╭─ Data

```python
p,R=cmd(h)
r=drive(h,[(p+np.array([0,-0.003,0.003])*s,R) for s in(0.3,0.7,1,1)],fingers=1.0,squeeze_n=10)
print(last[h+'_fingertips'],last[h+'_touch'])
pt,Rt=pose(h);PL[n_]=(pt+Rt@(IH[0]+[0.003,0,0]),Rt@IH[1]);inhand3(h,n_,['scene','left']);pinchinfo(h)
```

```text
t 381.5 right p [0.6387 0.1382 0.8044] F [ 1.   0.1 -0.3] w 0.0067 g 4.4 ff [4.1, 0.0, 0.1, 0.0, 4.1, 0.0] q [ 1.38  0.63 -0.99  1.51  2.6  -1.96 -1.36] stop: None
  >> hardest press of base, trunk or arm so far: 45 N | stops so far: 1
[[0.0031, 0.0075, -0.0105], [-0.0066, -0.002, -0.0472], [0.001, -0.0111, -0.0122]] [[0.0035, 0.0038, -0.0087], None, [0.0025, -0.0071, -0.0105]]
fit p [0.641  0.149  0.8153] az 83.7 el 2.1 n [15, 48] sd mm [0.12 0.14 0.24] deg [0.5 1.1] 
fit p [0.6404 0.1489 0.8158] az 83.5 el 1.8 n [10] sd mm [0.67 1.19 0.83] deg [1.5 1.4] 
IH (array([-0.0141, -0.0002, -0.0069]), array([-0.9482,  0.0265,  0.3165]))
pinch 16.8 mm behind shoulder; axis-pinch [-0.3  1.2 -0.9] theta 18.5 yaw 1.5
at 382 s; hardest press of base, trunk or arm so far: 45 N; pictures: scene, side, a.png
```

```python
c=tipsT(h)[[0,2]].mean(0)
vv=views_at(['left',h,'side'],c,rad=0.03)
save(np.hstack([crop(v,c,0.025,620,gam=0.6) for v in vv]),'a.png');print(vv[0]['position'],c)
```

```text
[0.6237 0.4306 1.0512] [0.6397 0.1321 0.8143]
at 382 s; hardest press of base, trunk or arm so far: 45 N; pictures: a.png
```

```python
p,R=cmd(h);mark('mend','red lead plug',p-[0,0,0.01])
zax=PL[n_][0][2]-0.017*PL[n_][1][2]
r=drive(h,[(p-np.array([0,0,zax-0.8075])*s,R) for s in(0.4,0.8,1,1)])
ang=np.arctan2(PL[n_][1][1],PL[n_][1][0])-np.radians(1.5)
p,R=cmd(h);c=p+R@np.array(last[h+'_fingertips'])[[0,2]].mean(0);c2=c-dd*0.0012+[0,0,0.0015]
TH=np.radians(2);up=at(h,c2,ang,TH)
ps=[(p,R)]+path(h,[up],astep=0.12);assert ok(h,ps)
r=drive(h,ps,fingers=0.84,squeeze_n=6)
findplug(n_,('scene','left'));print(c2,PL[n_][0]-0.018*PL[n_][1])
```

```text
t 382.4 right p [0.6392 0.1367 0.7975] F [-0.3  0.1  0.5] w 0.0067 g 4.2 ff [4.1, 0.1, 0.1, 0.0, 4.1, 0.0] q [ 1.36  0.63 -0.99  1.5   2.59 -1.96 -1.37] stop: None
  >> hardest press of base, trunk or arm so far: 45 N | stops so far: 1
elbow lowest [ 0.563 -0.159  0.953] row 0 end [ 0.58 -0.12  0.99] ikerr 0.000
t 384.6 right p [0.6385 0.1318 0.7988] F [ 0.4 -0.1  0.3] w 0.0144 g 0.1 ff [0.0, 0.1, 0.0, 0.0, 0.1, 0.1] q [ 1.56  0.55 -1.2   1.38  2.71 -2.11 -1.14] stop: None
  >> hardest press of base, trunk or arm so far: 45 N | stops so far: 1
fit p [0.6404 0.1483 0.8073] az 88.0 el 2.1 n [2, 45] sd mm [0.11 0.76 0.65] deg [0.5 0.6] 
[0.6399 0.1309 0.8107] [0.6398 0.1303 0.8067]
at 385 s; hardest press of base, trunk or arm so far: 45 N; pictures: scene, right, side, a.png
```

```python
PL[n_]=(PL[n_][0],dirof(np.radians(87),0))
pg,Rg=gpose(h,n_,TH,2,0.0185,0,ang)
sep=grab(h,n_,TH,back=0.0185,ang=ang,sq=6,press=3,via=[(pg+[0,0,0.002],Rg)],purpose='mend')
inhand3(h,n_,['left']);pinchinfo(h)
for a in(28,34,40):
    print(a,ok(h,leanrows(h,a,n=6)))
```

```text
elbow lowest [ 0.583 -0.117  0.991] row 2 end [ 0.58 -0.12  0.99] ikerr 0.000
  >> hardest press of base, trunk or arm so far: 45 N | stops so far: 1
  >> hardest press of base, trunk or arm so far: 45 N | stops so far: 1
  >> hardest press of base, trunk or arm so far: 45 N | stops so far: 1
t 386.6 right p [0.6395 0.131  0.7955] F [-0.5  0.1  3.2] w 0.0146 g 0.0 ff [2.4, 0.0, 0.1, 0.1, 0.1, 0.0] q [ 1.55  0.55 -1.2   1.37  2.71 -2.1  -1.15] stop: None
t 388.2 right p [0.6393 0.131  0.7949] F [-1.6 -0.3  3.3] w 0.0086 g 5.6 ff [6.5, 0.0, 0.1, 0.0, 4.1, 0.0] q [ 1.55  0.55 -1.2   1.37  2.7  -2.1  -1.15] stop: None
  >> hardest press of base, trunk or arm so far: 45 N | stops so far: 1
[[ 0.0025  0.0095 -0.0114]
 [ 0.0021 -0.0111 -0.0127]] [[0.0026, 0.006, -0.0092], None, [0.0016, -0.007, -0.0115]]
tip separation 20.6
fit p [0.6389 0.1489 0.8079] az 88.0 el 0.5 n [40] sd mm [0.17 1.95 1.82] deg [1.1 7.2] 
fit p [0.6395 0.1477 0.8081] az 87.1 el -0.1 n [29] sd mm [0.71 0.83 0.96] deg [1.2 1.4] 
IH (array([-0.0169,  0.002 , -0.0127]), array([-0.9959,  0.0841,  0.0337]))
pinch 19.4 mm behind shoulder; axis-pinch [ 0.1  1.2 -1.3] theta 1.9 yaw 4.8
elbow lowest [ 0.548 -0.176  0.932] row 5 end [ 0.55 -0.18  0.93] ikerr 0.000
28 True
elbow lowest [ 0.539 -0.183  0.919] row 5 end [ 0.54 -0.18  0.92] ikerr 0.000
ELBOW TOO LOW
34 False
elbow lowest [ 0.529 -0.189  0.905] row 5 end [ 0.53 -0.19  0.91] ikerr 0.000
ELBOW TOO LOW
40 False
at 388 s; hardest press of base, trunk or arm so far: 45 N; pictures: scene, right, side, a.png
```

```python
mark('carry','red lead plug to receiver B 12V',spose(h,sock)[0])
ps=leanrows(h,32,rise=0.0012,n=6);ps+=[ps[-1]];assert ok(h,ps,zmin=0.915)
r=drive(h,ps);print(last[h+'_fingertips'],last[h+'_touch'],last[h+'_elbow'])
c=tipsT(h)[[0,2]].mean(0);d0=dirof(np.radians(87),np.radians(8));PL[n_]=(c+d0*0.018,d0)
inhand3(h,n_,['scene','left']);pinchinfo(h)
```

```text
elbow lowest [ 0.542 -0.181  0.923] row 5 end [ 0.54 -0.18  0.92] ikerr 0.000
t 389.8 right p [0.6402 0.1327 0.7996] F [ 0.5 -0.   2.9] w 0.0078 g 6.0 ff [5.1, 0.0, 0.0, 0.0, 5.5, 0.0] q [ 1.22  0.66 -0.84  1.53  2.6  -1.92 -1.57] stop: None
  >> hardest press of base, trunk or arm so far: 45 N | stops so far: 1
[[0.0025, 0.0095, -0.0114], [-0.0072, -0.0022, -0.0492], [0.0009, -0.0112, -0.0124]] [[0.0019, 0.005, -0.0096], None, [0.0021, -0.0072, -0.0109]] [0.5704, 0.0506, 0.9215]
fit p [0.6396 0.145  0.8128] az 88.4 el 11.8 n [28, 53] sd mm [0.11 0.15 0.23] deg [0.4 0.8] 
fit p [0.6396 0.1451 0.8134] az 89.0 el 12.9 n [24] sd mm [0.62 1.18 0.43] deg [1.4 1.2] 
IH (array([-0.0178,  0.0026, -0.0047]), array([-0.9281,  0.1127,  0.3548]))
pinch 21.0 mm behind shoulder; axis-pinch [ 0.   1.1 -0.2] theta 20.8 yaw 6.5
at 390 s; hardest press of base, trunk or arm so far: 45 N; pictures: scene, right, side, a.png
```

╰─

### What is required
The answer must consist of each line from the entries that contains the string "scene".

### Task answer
pt,Rt=pose(h);PL[n_]=(pt+Rt@(IH[0]+[0.003,0,0]),Rt@IH[1]);inhand3(h,n_,['scene','left']);pinchinfo(h)
at 382 s; hardest press of base, trunk or arm so far: 45 N; pictures: scene, side, a.png
findplug(n_,('scene','left'));print(c2,PL[n_][0]-0.018*PL[n_][1])
at 385 s; hardest press of base, trunk or arm so far: 45 N; pictures: scene, right, side, a.png
at 388 s; hardest press of base, trunk or arm so far: 45 N; pictures: scene, right, side, a.png
inhand3(h,n_,['scene','left']);pinchinfo(h)
at 390 s; hardest press of base, trunk or arm so far: 45 N; pictures: scene, right, side, a.png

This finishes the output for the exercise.